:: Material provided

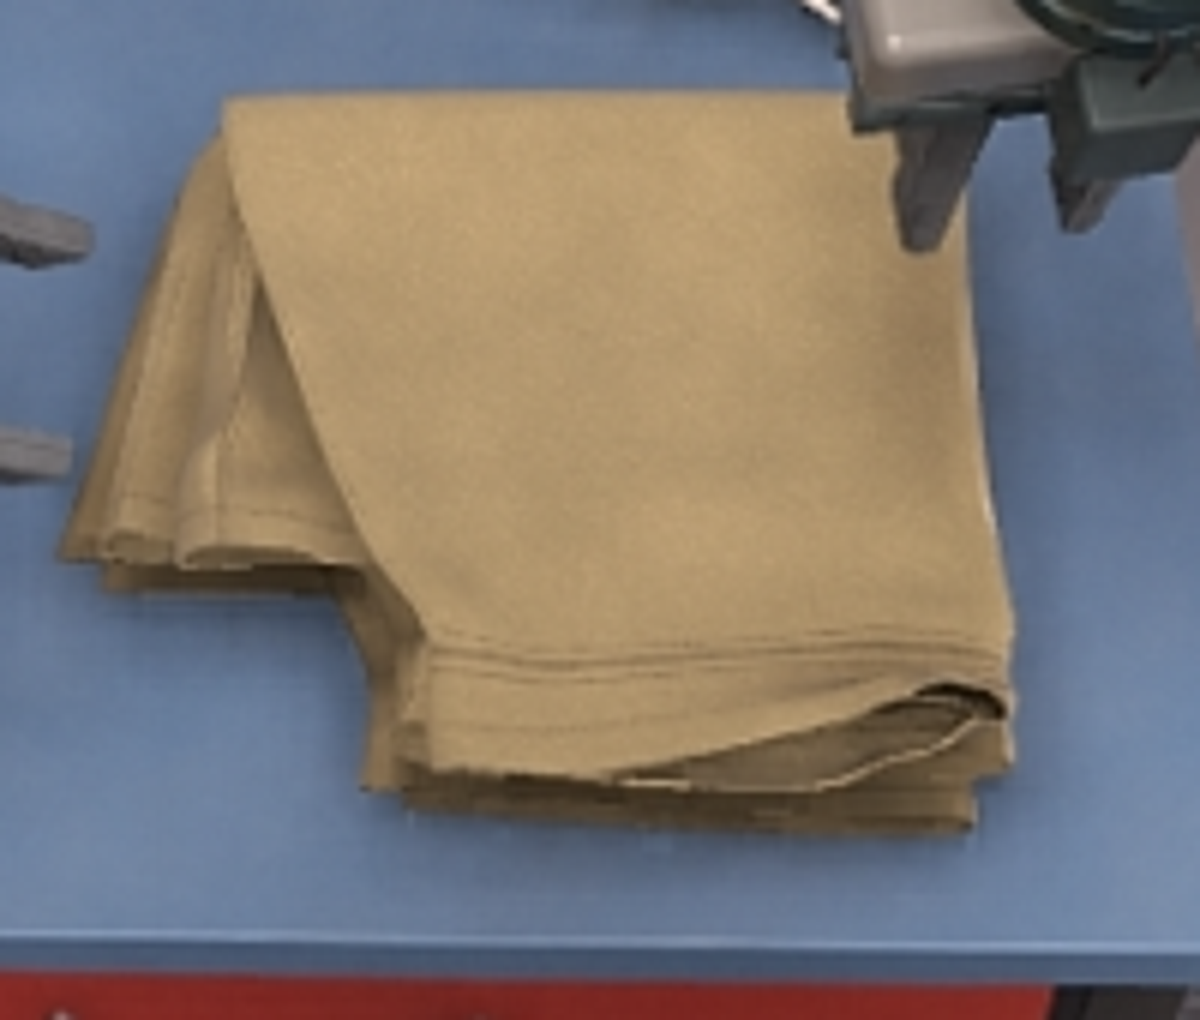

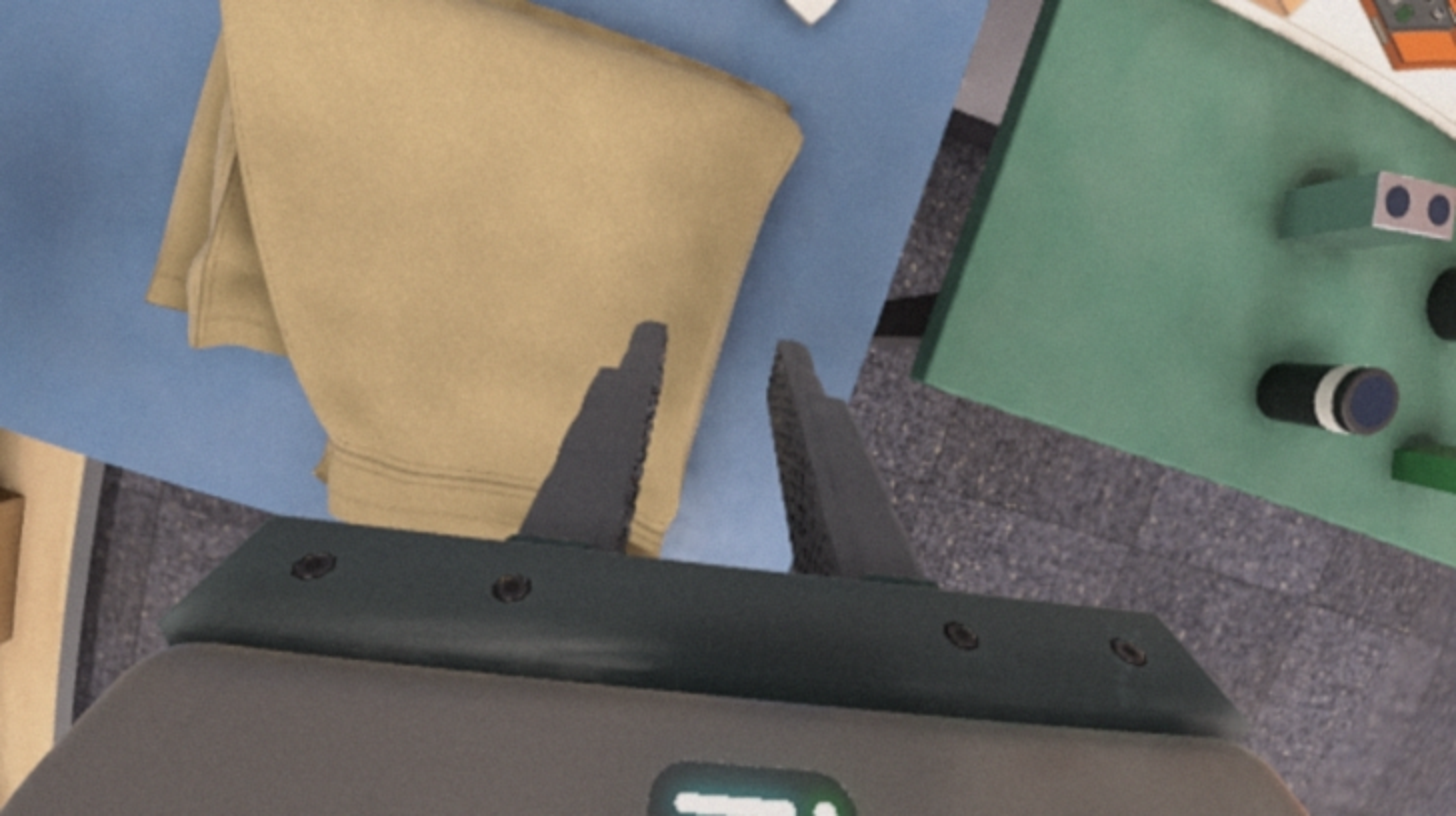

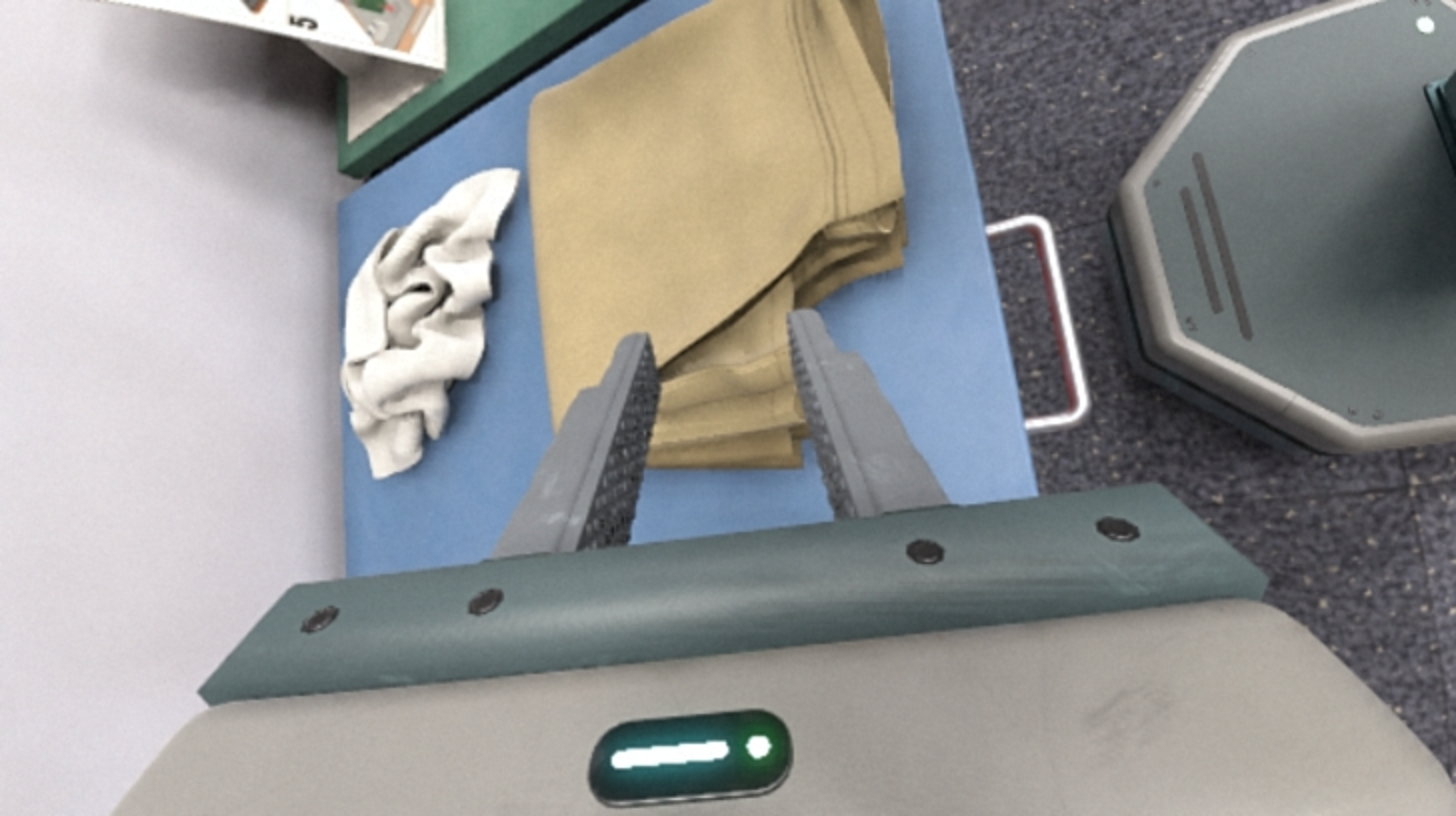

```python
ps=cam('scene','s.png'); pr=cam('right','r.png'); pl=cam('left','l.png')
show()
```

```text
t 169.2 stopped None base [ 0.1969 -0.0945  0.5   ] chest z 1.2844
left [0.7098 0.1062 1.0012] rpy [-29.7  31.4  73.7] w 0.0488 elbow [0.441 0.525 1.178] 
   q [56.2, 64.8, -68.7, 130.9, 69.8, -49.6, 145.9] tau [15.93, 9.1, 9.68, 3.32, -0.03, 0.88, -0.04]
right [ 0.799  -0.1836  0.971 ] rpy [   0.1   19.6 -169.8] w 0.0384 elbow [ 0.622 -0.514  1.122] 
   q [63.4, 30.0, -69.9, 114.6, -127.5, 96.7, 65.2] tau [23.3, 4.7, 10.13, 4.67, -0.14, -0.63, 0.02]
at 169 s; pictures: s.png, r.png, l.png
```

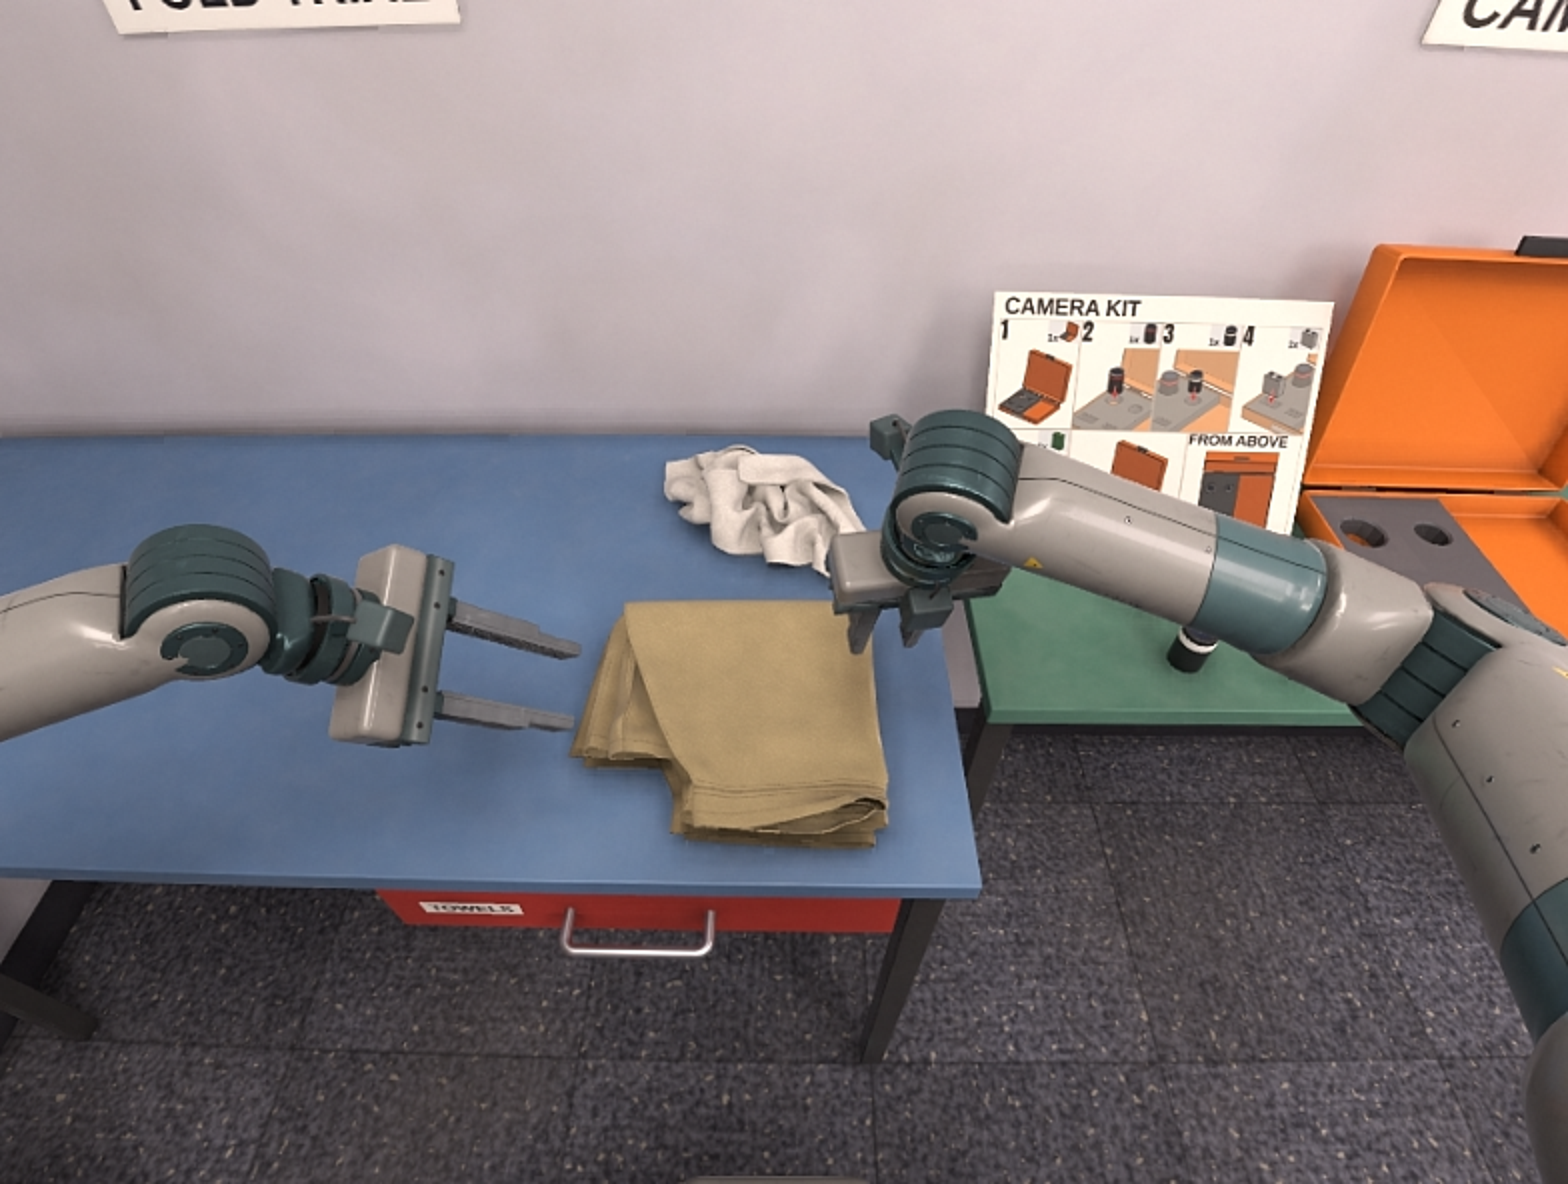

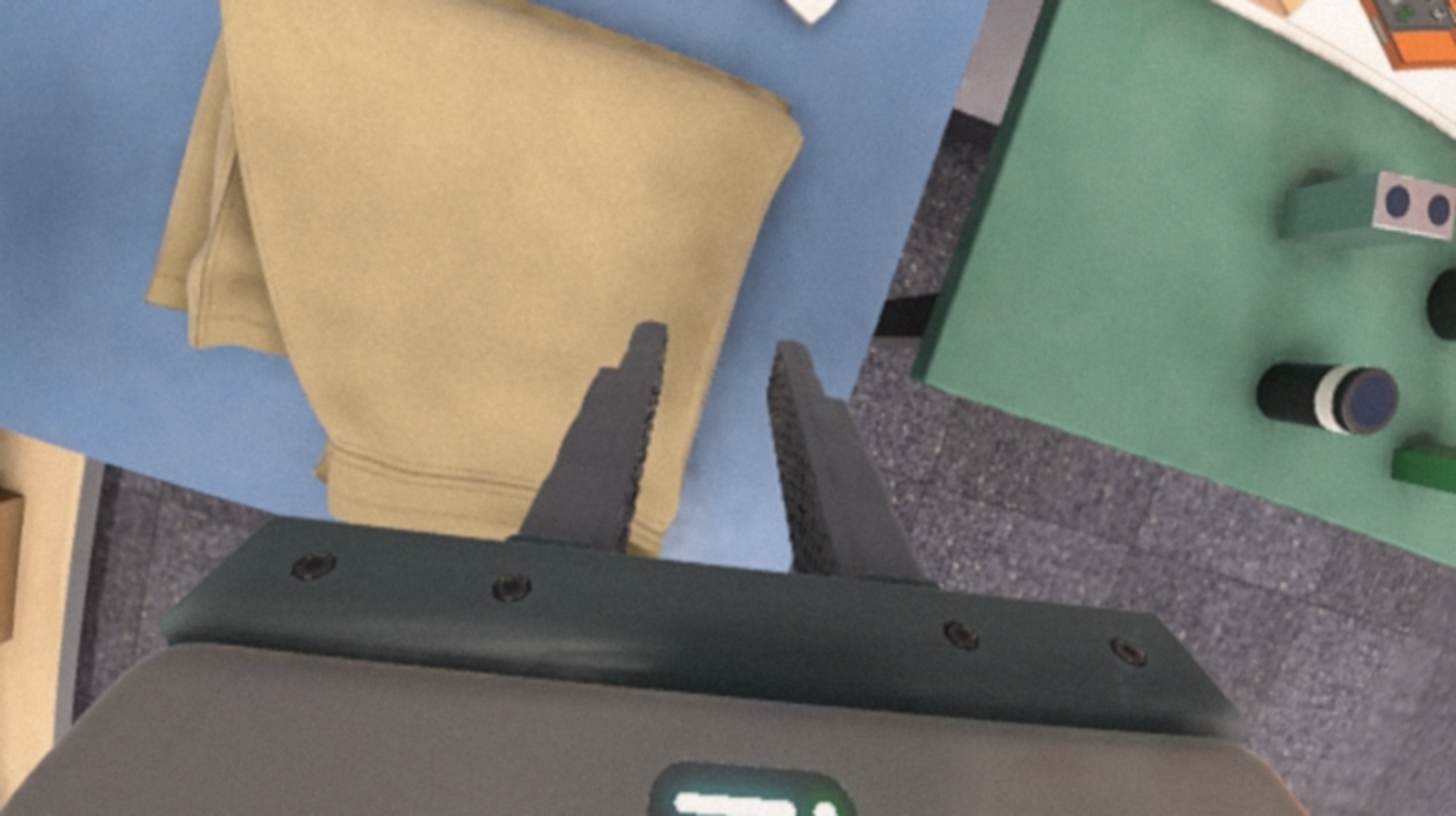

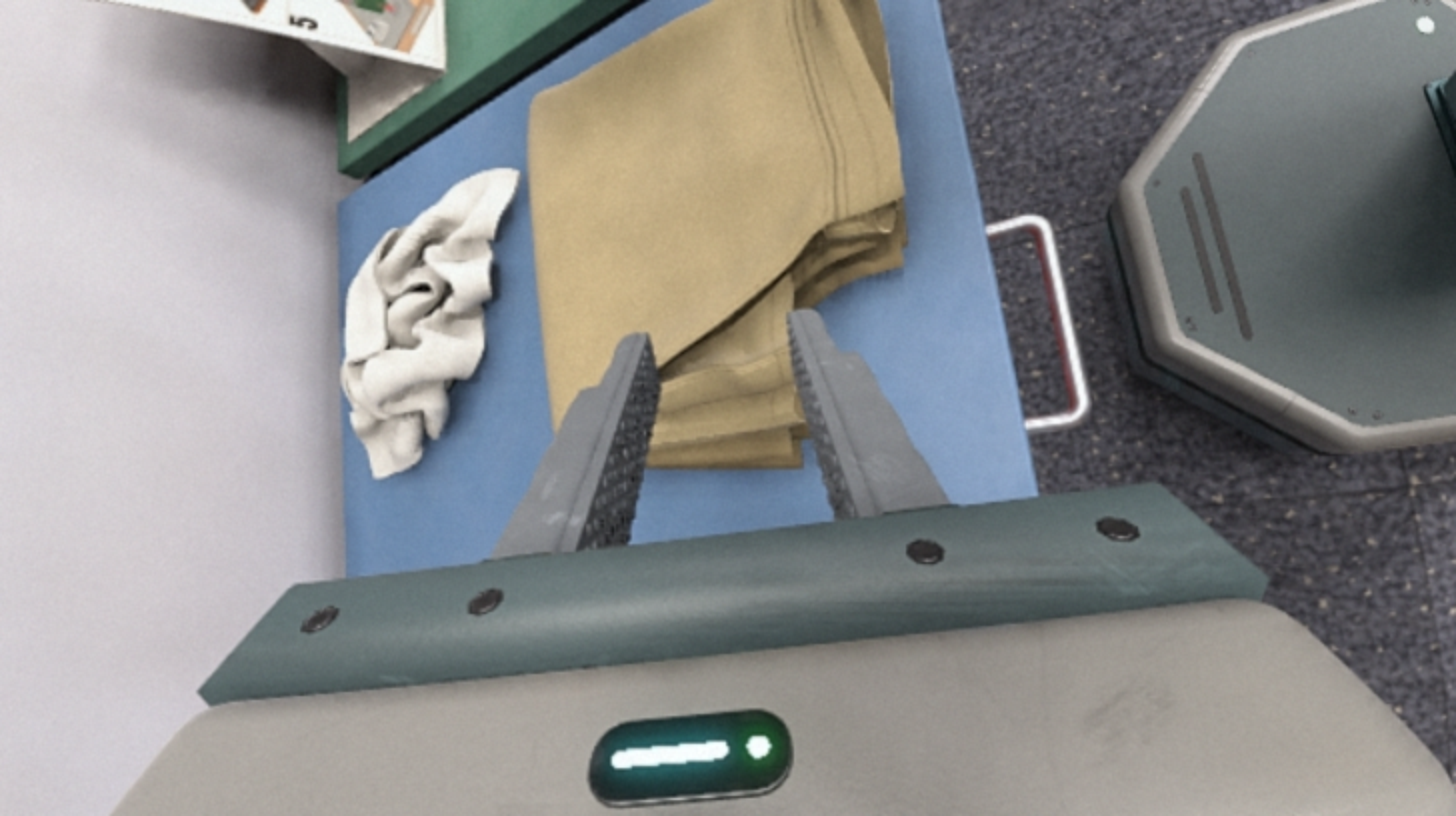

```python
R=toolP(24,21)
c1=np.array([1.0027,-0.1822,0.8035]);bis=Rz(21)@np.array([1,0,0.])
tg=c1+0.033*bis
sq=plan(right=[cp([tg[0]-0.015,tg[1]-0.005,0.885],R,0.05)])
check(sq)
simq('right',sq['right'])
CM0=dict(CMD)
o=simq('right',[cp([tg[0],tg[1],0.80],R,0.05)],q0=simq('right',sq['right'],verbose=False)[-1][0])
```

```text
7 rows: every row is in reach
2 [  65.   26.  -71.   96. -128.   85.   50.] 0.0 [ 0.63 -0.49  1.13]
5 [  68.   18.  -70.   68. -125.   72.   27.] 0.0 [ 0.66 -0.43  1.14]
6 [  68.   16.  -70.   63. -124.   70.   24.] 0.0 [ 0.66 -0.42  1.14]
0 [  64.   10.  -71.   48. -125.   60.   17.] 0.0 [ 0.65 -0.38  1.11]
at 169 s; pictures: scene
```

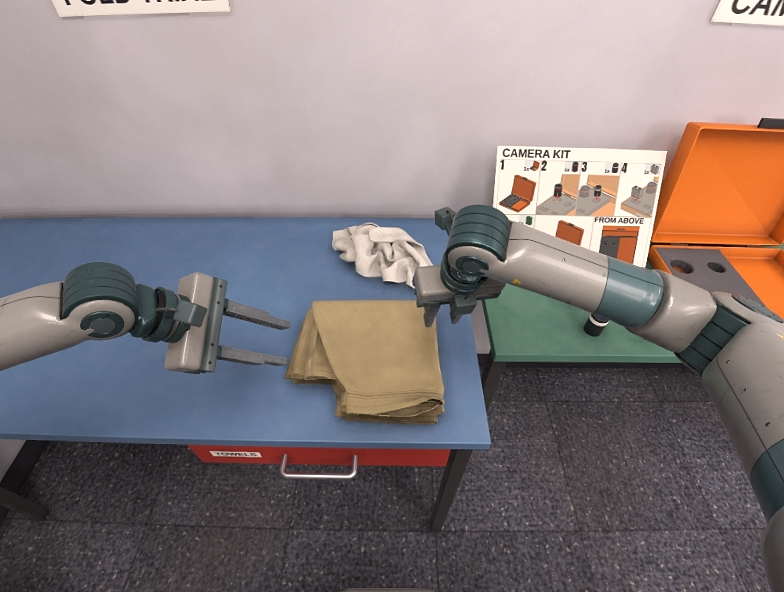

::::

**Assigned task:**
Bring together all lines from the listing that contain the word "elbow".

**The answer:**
left [0.7098 0.1062 1.0012] rpy [-29.7  31.4  73.7] w 0.0488 elbow [0.441 0.525 1.178] 
right [ 0.799  -0.1836  0.971 ] rpy [   0.1   19.6 -169.8] w 0.0384 elbow [ 0.622 -0.514  1.122] 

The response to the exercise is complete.